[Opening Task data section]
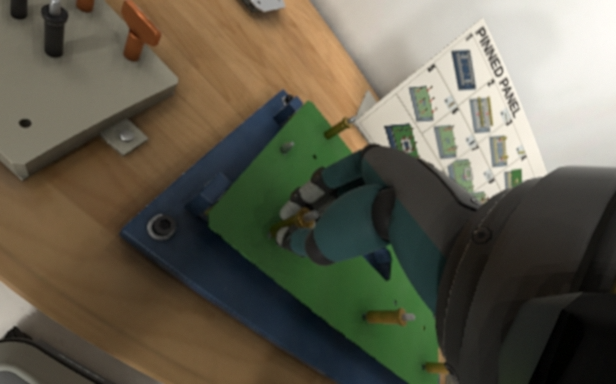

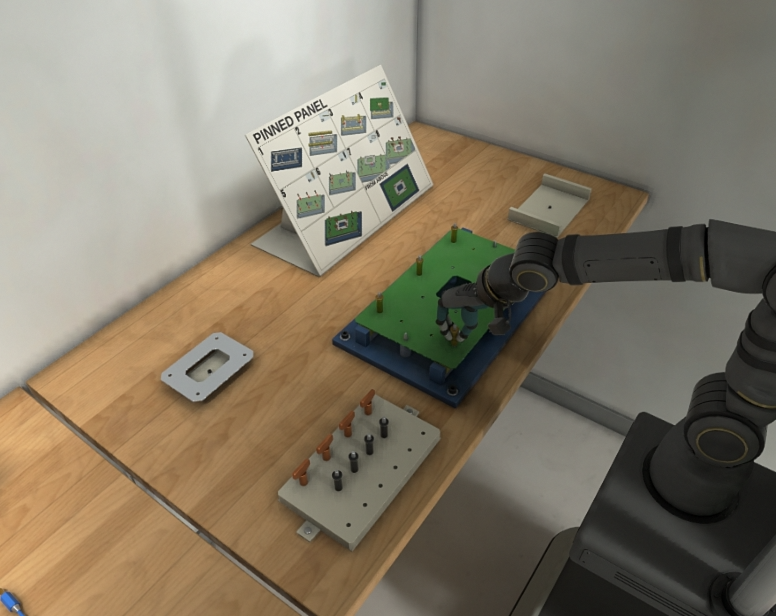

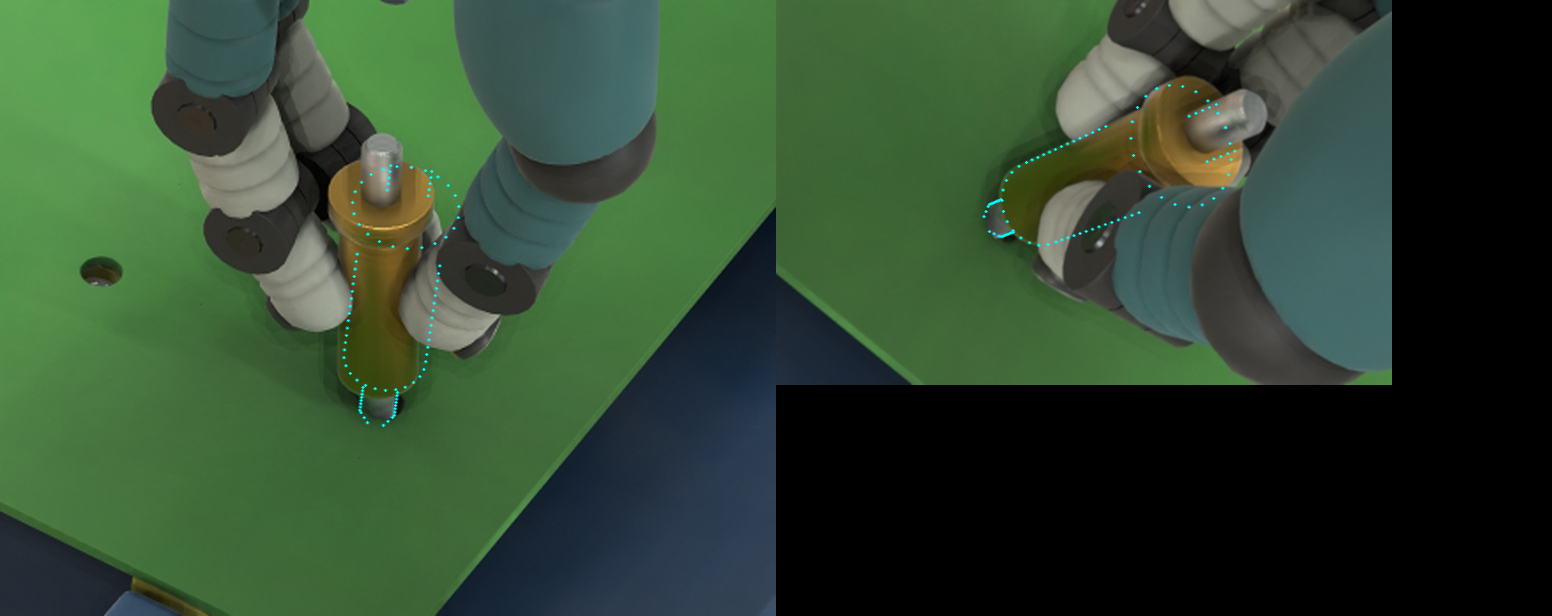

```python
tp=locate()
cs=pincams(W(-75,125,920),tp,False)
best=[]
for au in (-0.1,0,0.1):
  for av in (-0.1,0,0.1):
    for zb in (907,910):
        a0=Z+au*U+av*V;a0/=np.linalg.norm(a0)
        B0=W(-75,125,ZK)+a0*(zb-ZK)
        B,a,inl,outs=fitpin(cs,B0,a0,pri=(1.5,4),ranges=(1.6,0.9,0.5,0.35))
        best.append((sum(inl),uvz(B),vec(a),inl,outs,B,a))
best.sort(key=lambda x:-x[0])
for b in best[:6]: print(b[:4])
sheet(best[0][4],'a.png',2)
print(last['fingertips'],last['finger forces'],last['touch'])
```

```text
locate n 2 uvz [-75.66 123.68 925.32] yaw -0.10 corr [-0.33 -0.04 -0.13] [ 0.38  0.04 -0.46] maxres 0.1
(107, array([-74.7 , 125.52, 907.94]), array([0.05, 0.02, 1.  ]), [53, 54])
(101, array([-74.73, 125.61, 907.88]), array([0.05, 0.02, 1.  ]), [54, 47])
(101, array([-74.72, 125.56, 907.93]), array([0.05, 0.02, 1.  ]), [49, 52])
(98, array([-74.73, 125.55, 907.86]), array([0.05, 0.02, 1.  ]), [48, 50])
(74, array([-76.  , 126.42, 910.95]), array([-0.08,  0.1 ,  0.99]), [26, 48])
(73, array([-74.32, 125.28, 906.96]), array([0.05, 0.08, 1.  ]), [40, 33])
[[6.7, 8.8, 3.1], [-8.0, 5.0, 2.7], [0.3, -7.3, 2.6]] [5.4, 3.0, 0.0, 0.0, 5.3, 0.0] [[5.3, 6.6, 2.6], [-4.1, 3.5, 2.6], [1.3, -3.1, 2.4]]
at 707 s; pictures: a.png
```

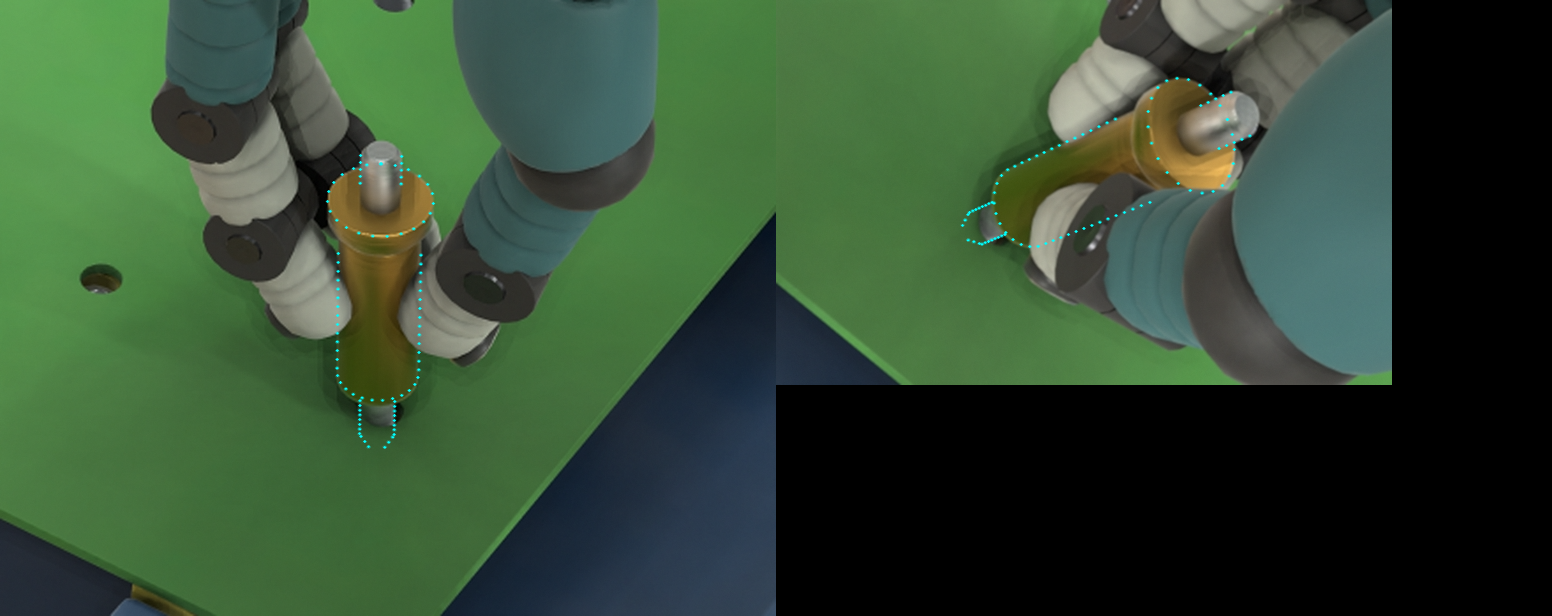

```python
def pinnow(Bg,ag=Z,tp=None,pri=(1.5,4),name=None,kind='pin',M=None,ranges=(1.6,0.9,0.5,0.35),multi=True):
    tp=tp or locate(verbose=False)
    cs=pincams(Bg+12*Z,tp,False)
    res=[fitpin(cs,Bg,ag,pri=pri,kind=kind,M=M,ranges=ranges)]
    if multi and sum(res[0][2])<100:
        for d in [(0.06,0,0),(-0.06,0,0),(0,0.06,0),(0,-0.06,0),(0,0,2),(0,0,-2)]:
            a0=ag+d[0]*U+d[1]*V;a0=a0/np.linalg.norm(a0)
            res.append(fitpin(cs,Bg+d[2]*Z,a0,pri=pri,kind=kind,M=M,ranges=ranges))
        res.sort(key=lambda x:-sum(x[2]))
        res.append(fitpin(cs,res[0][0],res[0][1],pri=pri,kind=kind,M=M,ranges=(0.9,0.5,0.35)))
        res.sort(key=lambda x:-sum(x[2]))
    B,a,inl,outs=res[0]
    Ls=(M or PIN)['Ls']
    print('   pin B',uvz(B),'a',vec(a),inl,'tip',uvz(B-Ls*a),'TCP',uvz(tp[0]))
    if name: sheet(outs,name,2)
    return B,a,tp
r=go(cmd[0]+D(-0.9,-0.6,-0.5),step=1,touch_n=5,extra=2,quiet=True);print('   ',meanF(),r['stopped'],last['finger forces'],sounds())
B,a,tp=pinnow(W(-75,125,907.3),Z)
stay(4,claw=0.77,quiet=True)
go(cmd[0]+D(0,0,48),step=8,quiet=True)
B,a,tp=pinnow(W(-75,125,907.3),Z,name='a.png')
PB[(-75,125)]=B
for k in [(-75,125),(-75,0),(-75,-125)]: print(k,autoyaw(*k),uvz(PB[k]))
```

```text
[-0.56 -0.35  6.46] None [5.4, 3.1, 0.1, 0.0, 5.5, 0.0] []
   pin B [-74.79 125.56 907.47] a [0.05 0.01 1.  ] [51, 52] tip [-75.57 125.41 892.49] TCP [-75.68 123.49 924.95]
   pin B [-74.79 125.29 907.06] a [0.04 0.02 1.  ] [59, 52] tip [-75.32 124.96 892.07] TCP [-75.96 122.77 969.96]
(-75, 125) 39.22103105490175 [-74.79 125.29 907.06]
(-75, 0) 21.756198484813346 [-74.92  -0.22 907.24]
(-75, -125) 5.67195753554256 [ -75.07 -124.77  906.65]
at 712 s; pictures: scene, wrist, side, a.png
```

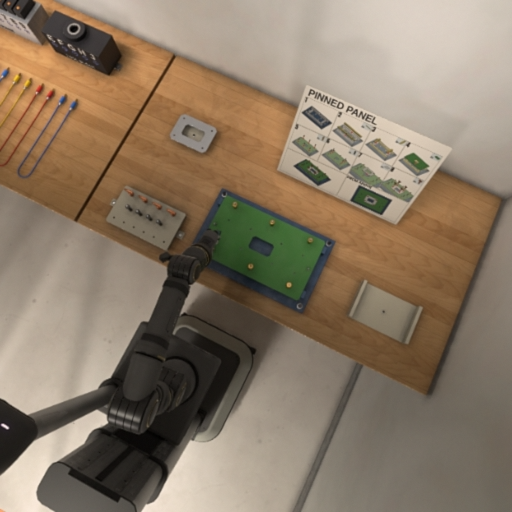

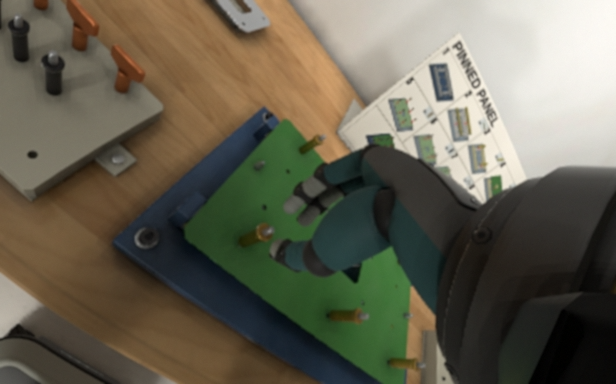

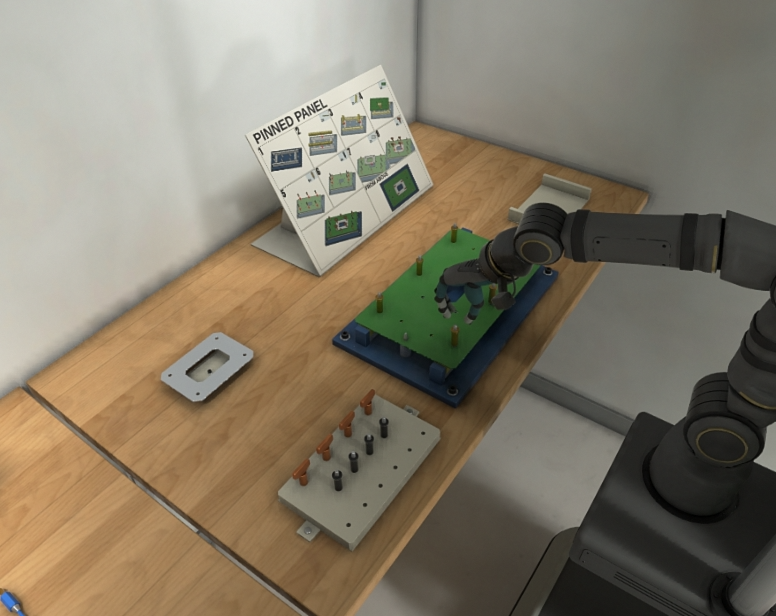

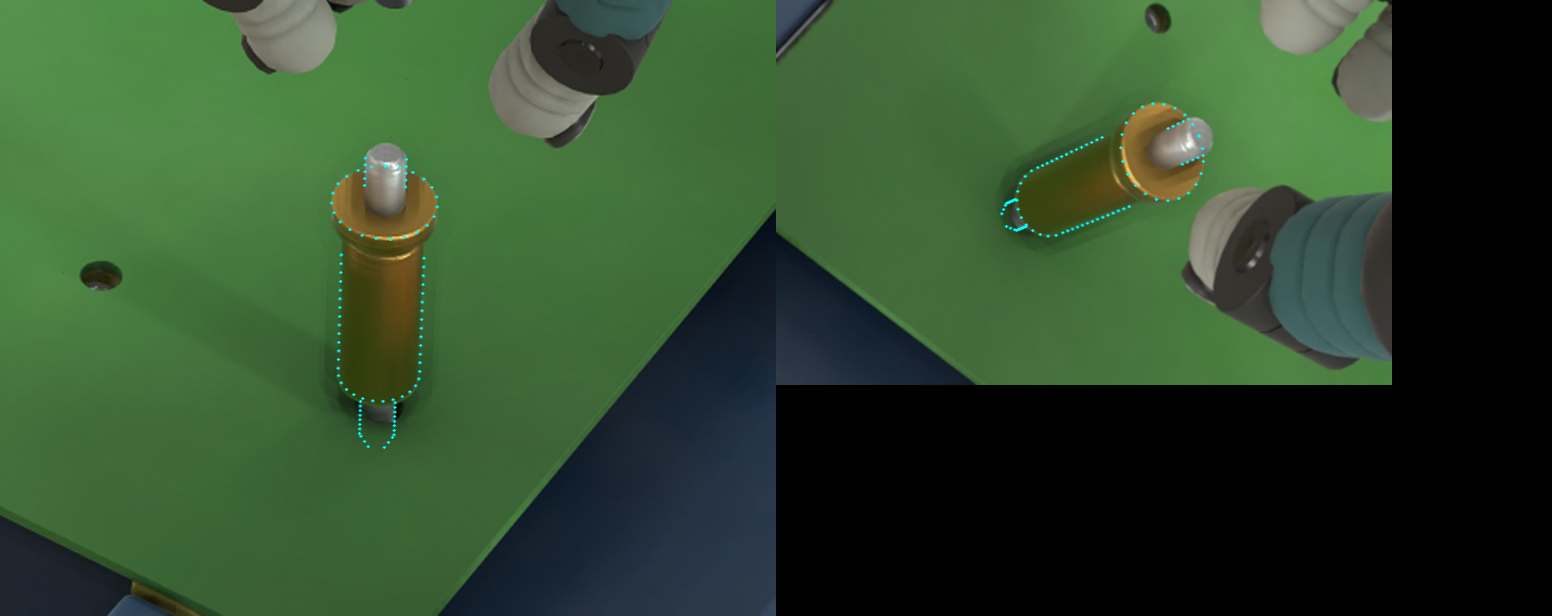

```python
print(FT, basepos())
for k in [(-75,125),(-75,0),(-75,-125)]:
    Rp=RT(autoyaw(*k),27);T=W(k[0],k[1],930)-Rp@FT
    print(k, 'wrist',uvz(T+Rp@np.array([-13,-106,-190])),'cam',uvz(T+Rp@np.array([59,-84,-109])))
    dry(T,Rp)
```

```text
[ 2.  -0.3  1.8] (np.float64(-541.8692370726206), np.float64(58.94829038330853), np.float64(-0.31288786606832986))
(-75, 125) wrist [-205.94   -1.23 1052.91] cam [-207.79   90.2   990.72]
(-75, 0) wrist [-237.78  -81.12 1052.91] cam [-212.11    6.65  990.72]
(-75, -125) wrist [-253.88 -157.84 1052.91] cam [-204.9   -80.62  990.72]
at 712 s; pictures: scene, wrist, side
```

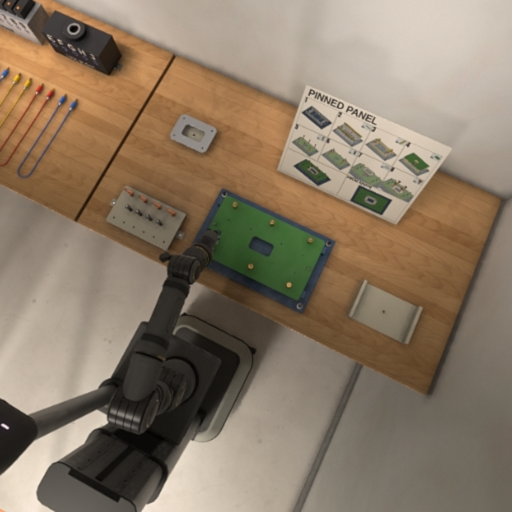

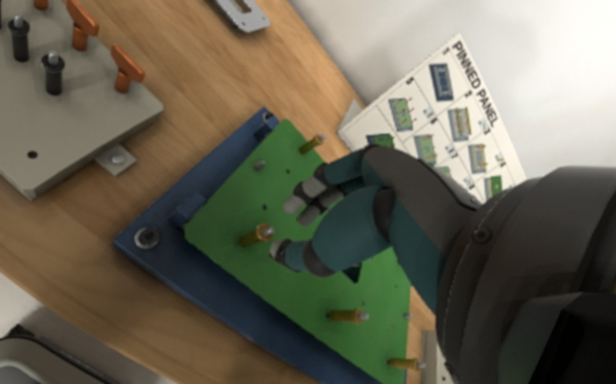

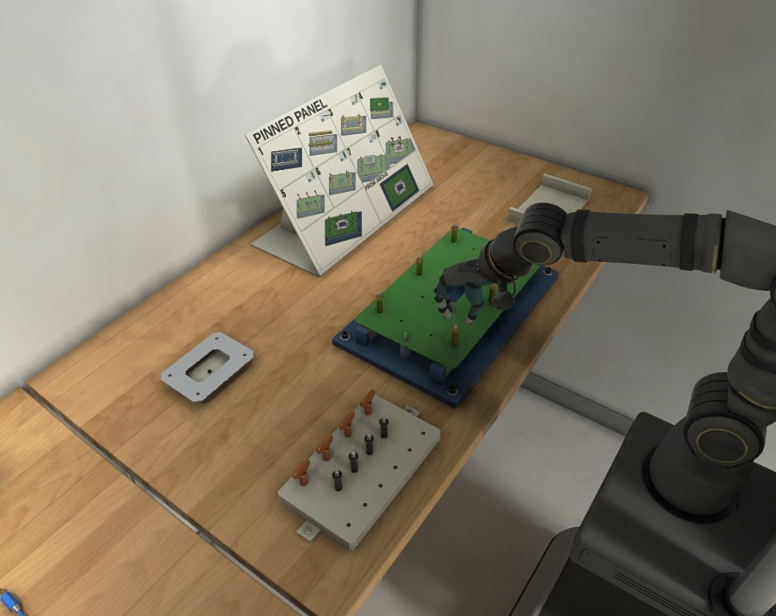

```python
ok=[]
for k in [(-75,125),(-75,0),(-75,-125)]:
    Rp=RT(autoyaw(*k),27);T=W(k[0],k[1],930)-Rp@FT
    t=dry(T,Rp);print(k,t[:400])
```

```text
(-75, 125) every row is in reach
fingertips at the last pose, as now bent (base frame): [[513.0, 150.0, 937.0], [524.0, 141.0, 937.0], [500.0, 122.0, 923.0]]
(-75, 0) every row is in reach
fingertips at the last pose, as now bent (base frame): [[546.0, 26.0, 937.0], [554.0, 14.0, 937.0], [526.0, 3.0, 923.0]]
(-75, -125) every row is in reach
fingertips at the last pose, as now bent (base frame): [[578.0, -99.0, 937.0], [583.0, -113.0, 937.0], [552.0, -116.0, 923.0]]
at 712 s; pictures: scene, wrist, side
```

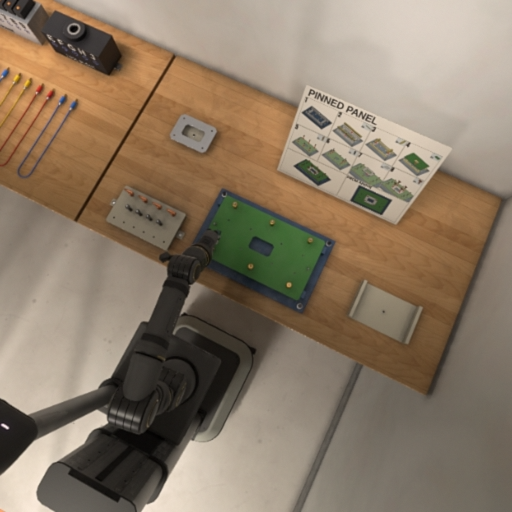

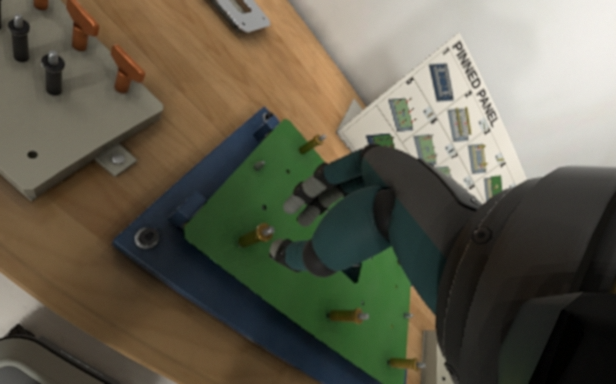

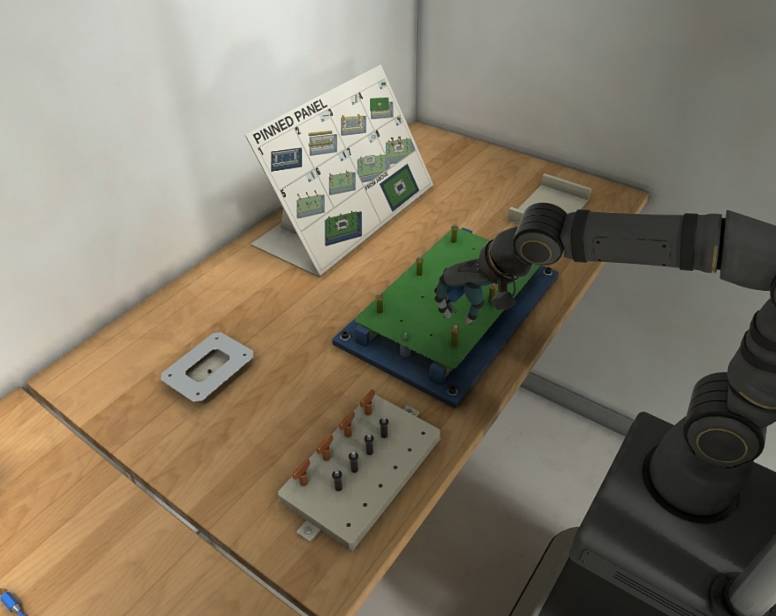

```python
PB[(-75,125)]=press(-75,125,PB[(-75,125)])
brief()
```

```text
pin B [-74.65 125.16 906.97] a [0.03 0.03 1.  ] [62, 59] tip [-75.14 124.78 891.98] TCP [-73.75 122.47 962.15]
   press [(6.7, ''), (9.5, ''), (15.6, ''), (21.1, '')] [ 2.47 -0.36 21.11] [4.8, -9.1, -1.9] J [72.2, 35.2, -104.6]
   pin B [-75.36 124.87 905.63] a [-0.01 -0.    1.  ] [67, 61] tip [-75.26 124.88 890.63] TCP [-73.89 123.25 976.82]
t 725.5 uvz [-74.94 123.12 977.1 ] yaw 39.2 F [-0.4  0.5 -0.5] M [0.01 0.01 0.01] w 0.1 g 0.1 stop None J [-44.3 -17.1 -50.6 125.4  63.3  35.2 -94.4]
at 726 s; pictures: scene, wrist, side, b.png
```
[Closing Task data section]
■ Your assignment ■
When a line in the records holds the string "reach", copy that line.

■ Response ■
(-75, 125) every row is in reach
(-75, 0) every row is in reach
(-75, -125) every row is in reach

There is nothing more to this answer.